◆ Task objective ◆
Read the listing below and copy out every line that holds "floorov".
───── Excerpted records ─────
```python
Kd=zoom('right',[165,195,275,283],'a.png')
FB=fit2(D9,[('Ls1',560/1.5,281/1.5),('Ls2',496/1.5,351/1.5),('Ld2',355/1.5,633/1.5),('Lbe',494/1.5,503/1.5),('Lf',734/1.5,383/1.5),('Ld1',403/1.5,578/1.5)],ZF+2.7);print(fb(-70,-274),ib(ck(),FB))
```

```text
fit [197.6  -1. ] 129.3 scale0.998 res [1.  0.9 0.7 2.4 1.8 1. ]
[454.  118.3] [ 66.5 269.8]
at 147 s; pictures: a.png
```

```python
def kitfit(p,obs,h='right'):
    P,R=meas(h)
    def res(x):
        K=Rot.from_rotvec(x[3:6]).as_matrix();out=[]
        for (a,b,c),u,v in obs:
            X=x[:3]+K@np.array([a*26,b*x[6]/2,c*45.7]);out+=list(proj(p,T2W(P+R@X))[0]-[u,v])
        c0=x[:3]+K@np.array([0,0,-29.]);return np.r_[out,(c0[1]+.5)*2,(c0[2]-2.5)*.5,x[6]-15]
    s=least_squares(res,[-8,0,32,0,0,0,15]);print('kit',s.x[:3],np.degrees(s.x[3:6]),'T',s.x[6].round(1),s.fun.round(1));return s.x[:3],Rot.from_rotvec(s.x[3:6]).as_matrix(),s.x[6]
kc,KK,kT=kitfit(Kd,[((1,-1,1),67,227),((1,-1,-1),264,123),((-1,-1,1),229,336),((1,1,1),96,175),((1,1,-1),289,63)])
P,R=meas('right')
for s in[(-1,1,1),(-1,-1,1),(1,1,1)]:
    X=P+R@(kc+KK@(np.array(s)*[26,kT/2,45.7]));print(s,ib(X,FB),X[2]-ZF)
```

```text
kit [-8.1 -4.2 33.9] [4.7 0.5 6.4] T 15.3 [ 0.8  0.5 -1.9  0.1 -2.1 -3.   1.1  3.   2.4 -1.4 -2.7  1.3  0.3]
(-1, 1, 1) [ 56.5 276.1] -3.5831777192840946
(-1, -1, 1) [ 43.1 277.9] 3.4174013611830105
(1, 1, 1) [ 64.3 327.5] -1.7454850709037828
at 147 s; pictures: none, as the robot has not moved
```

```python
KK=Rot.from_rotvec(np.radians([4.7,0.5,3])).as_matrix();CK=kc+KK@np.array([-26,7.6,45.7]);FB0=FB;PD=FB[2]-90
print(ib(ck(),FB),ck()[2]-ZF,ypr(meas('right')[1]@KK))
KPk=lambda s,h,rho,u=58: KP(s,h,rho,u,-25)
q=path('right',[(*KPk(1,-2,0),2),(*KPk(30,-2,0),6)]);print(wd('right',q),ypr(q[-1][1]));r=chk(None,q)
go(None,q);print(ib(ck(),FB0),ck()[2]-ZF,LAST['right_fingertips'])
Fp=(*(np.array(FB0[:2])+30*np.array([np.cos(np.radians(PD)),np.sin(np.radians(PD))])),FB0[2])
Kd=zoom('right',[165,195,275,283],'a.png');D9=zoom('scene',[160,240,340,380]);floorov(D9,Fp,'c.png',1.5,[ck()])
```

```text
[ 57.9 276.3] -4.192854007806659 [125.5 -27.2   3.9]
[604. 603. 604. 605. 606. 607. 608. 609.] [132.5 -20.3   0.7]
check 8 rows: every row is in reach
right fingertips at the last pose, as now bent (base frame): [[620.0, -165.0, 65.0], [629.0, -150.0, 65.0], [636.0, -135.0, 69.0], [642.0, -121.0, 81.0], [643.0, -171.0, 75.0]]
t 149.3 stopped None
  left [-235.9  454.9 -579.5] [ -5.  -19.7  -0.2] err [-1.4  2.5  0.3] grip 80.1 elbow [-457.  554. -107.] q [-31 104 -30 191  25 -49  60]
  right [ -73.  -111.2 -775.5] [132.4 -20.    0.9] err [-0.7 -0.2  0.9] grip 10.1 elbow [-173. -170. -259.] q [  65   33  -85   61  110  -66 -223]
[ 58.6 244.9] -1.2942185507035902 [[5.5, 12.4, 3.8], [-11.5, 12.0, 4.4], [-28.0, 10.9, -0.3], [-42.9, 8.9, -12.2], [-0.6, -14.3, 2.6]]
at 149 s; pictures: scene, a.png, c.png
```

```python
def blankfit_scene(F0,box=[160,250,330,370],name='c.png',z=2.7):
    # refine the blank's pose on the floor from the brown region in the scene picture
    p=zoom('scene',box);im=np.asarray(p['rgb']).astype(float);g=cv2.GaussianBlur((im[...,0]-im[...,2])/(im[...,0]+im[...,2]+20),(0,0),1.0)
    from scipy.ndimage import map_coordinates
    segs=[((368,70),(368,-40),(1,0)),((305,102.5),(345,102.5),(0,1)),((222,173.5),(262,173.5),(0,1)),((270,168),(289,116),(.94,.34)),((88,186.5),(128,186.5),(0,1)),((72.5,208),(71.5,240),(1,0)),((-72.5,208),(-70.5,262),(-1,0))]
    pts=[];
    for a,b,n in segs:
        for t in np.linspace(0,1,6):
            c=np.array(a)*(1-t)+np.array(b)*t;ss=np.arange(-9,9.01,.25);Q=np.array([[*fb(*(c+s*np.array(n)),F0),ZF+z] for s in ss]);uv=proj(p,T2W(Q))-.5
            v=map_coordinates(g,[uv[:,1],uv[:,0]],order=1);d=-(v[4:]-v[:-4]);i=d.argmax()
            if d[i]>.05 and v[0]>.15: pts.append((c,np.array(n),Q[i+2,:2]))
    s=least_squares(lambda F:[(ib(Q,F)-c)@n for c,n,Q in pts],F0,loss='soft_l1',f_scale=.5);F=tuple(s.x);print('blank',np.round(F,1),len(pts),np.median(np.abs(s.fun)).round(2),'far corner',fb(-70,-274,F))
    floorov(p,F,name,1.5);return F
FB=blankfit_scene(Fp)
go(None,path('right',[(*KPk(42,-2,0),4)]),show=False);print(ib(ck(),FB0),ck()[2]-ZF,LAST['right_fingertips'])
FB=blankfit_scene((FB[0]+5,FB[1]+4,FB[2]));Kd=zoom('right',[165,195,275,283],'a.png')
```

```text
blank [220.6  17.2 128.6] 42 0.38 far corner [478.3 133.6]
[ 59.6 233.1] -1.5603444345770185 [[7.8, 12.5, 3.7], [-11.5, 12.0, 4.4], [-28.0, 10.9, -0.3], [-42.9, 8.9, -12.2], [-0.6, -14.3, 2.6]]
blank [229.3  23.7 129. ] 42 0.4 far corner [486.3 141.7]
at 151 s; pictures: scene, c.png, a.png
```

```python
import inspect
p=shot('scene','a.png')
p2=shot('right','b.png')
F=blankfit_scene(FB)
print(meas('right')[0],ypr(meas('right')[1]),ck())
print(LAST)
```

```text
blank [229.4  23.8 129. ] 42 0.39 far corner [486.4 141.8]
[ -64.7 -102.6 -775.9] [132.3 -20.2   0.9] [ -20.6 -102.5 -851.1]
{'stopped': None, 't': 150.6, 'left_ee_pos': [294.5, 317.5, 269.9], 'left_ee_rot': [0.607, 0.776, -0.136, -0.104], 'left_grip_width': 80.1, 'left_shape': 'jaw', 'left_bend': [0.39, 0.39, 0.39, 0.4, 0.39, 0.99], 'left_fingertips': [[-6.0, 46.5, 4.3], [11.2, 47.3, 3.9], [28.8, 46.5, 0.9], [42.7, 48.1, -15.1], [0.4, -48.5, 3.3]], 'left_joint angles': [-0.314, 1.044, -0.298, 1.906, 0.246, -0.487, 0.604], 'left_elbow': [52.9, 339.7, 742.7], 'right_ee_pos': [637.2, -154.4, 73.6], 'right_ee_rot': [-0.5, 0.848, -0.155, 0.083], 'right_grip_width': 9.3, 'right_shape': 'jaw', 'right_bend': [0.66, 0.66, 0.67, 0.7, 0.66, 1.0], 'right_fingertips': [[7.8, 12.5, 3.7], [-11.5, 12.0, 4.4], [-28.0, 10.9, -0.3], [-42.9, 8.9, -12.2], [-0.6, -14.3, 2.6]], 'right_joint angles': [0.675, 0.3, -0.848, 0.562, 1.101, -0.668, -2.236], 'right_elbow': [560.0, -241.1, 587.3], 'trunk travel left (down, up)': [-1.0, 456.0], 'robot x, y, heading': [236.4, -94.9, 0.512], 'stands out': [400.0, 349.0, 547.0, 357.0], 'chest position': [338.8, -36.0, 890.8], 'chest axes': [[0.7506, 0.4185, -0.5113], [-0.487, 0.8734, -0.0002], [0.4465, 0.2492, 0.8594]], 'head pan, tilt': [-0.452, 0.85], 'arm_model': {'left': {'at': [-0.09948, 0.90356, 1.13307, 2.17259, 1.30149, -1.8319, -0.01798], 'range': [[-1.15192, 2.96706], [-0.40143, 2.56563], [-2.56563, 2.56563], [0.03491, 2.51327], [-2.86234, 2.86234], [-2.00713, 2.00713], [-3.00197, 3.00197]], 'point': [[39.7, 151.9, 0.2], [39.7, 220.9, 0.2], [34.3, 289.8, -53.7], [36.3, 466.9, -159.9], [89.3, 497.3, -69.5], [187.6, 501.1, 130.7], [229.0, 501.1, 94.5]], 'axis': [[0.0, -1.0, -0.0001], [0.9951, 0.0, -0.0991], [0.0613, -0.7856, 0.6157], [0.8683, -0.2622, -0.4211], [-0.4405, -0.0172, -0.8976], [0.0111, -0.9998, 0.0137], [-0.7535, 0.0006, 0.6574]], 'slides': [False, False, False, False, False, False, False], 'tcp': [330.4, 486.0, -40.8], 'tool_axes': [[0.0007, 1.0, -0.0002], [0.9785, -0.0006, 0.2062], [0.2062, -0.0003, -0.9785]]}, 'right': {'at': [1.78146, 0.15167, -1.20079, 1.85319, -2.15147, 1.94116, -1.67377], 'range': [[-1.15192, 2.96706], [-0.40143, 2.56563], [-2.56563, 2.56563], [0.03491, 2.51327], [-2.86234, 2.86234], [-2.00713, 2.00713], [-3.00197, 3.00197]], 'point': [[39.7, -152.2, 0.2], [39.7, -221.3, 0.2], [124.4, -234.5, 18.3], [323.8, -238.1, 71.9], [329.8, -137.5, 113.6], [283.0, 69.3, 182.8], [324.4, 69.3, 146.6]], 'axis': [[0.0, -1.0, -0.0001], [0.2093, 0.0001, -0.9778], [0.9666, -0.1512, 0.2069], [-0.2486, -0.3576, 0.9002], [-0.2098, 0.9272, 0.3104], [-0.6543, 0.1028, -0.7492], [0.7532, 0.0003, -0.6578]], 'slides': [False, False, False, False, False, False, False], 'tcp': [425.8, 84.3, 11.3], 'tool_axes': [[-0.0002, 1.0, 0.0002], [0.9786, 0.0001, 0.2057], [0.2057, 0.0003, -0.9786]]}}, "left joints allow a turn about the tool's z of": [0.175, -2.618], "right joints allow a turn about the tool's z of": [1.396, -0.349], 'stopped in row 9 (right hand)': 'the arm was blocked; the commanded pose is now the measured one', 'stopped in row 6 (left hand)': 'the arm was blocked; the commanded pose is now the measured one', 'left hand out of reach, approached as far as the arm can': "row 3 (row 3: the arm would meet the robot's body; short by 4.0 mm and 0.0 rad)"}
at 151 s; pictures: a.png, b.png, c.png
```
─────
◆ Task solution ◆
Kd=zoom('right',[165,195,275,283],'a.png');D9=zoom('scene',[160,240,340,380]);floorov(D9,Fp,'c.png',1.5,[ck()])
    floorov(p,F,name,1.5);return F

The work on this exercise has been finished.